ViiV Healthcare has received approval from the US Food and Drug Administration (FDA) for Tivicay PD (dolutegravir) tablets, in combination with other antiretroviral agents, to treat children with human immunodeficiency virus type 1 (HIV-1) infection.
The drug is indicated for patients aged at least four weeks and weighing at least 3kg.
Furthermore, the FDA expanded the use of Tivicay 50mg film-coated tablet for the treatment of HIV in paediatric patients weighing 20kg and above.

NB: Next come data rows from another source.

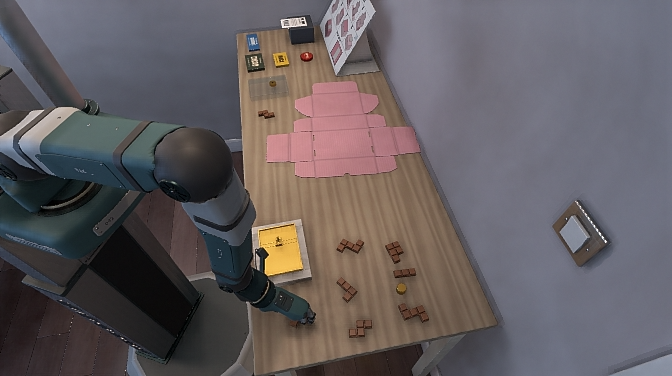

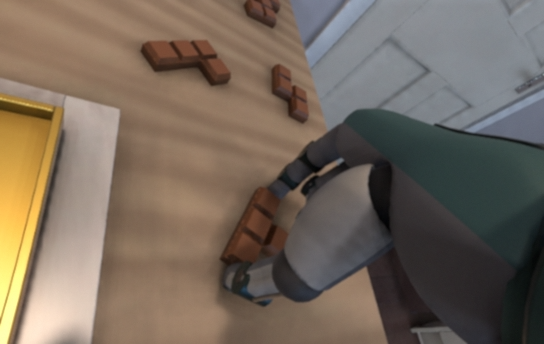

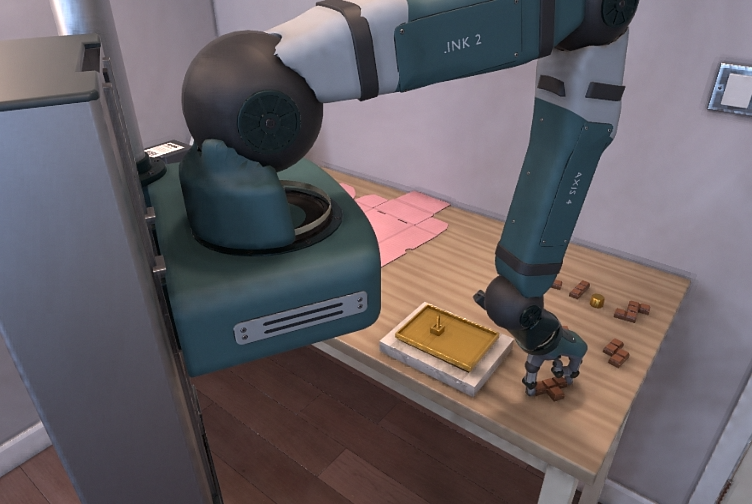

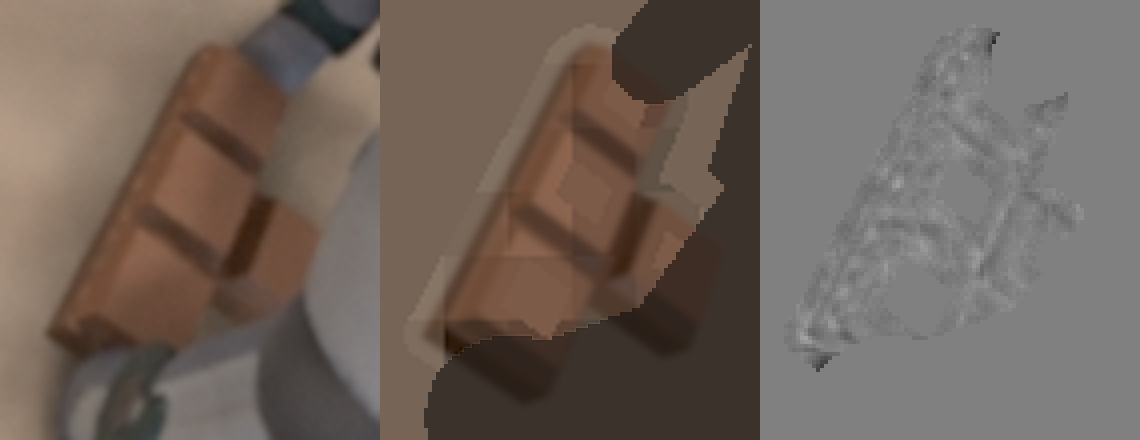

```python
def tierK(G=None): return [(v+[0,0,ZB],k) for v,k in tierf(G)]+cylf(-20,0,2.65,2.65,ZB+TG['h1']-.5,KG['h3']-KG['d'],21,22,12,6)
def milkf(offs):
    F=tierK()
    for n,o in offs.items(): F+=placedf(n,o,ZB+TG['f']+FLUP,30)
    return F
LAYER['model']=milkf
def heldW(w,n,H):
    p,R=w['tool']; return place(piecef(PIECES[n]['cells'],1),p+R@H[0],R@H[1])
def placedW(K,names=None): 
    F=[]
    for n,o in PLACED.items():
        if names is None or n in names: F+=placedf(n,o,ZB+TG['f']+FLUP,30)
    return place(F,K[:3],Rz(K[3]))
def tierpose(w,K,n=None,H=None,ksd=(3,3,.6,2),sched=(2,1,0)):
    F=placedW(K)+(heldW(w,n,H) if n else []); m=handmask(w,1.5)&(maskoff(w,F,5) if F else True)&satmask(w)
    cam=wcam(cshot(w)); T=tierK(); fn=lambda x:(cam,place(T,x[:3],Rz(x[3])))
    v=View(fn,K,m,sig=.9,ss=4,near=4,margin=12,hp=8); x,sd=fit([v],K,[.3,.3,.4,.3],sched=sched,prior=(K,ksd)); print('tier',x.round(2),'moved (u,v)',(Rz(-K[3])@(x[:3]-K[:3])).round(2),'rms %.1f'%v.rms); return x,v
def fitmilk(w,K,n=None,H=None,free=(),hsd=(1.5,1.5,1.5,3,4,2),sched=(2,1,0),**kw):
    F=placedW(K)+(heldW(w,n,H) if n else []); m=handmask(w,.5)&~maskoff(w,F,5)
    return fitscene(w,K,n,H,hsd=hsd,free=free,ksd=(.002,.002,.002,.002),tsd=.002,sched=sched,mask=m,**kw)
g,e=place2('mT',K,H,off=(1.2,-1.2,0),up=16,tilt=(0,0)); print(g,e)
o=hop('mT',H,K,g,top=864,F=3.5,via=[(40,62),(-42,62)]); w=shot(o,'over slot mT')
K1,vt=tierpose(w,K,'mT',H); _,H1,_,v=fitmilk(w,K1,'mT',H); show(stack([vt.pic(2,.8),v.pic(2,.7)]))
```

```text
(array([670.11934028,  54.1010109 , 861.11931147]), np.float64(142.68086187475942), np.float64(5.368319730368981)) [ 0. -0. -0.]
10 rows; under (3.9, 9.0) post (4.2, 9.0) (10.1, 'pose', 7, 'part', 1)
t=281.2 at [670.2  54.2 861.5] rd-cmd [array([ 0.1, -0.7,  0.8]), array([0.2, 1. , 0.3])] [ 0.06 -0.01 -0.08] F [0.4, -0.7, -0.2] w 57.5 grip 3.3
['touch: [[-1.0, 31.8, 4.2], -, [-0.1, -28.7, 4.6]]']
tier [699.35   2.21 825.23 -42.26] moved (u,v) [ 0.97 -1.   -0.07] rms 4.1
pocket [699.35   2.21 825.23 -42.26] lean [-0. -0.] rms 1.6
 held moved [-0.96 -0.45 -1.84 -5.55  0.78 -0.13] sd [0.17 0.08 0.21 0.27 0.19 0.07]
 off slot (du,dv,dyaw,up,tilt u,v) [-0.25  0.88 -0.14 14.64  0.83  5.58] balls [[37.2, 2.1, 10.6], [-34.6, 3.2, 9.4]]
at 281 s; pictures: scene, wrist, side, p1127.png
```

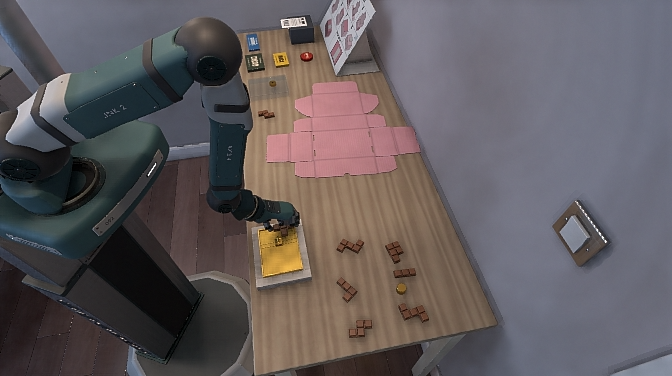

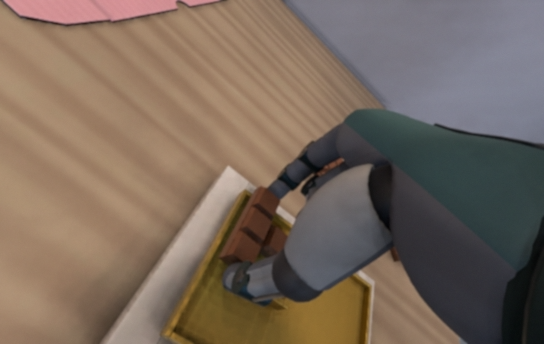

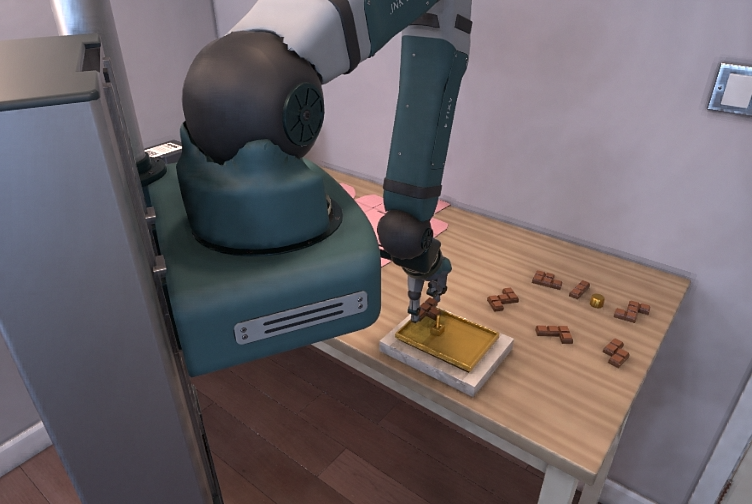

ViiV Healthcare CEO Deborah Waterhouse said: “The development and availability of age-appropriate formulations is essential in ensuring children have access to life-saving HIV treatments from an early age and as they grow.

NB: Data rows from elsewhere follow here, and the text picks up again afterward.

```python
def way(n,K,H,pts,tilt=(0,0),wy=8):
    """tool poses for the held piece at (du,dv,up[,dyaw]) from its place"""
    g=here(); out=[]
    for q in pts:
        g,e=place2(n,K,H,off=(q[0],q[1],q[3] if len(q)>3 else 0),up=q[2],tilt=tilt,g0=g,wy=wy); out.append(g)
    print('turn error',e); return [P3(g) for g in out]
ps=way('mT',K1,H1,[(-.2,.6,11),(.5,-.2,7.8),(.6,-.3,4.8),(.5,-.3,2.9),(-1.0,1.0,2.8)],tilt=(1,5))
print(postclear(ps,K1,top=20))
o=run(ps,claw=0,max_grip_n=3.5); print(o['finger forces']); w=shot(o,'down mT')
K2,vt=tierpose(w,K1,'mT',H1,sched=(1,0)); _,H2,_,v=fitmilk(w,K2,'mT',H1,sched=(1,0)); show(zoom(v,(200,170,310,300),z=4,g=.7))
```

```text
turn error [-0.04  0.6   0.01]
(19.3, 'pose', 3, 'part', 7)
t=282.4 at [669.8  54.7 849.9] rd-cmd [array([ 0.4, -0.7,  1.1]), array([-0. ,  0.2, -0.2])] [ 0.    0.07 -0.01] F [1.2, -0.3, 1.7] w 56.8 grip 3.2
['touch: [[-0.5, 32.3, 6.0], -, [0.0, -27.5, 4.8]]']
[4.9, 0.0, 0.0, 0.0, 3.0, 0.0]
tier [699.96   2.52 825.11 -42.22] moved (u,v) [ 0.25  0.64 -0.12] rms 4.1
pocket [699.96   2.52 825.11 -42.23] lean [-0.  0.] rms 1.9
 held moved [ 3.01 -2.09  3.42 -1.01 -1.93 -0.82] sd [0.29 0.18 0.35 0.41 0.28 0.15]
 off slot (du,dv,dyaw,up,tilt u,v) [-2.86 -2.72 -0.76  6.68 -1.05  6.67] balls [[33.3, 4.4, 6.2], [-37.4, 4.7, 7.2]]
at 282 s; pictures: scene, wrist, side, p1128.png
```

“We now need to continue our efforts to ensure this new dispersible formulation is available to children who need it around the world, in line with our mission to leave no person living with HIV behind.”

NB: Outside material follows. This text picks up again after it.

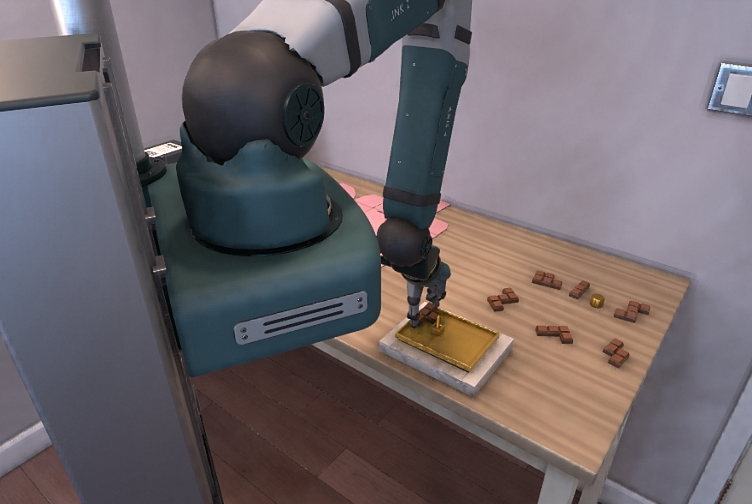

Dolutegravir is an integrase strand transfer inhibitor previously indicated to treat children aged six years and above, weighing more than 30kg in the US.
The latest FDA approval is based on results from the ongoing P1093 and ODYSSEY (PENTA20) clinical trials, which involve paediatric patients aged four weeks to 18 years.
P1093 is being performed by the IMPAACT network in the US, Brazil, Thailand, South Africa, Zimbabwe, Kenya and Tanzania, while PENTA network is performing ODYSSEY in Europe, South America, Thailand, Uganda, Zimbabwe and South Africa.
Under a voluntary licensing policy, ViiV Healthcare allows the manufacture of generic versions of dolutegravir to be sold royalty-free in least-developed, low-income, lower-middle-income and sub-Saharan Africa and certain upper-middle-income countries.
In March, ViiV Healthcare and Janssen Pharmaceutical secured the Health Canada approval of Cabenuva as a once-monthly, long-acting therapy for adults with HIV-1 infection.
Cabenuva comprises ViiV Healthcare’s cabotegravir and Janssen’s rilpivirine. ViiV Healthcare holds the drug’s marketing rights in Canada.